Edge Detection
Edge detection locates steep changes of radiometry in the images. A lineament can be detected by means of such a method, because it has two parallel edges.
The transition is highlighted by calculating the first local derivative for a given point, for example with a ``Gradient'' filter.
The models for a lineament are either a profile of ``roof'' type, or a profile of ``valley'' type.
The direction of the edges can be deduced from the horizontal and vertical derivative.
The second derivative, computed for example by means of a ``Laplacian'' filter, often constitutes useful information, because it makes the detection of the edges symmetrical.
The following figures show derivatives on a profile of ``roof'' type.

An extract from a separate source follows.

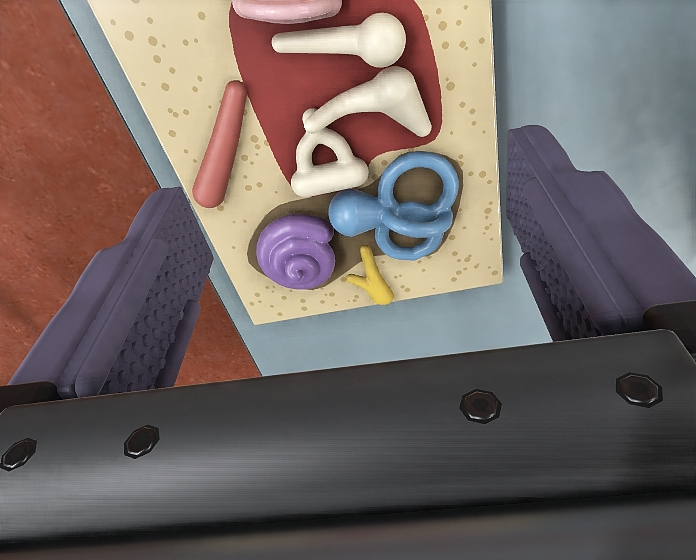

Figure 1: Profile of a line | |
Figure 2: First derivative | |
Figure 3: Second derivative |
The extraction of roads and thin rivers, typically lower or equal to 3 pixels broad, can be done by means of filters of line extraction. This implies that contrast between the lineaments and their environment is sufficient to discriminate them. The principal disadvantage of these detectors is their sensitivity to noise. The process of derivation increases the noise and tends to degrade the images.
Another means of highlighting the edges of the forms is to calculate the morphological gradient, which results from mathematical morphology. The gradient is given by the difference between the dilated image and the eroded image. Such a process transforms a fine line into two parallel lineaments located on the edges of original line. The advantage of this method on the traditional filters, such as SOBEL, is to be independent of the gradient direction.
HO and HONISHI [K.H.L. Ho, 1995a] carry out the edge detection per comparison with simple models, by using concepts of fuzzy logic. Because of the need for fuzzy logic, the image is normalized so that the values of the pixels lie between 0 and 1. The image is then convoluted by the models which constitute masks. The result of this convolution is an image coding the possibility for each pixel of being member or not of a contour. The quality of the result strongly depends on the number of models used, but a great number of models slows down the process considerably.
This is due to the fact that their method does not generalize sufficiently the models, as make it, for example, the fuzzy neural systems. Quality is after all very correct when edges are well contrasted, even if the number of models is restricted. Moreover, the implementation of such a method is simple. The adaptation to the detection of other profiles, lines for example, is immediate, by changing the model set.
NEVATIA and BABU [R. Nevatia, 1980] use a technique based on masks. They use 6 masks 5x5, representing segments of oriented edges, the orientations vary by steps of 30o . The advantage of this technique is to provide a local orientation. This information is used then to carry out a chaining and a polygonal approximation. This technique was the subject of many applications in the field of remote sensing.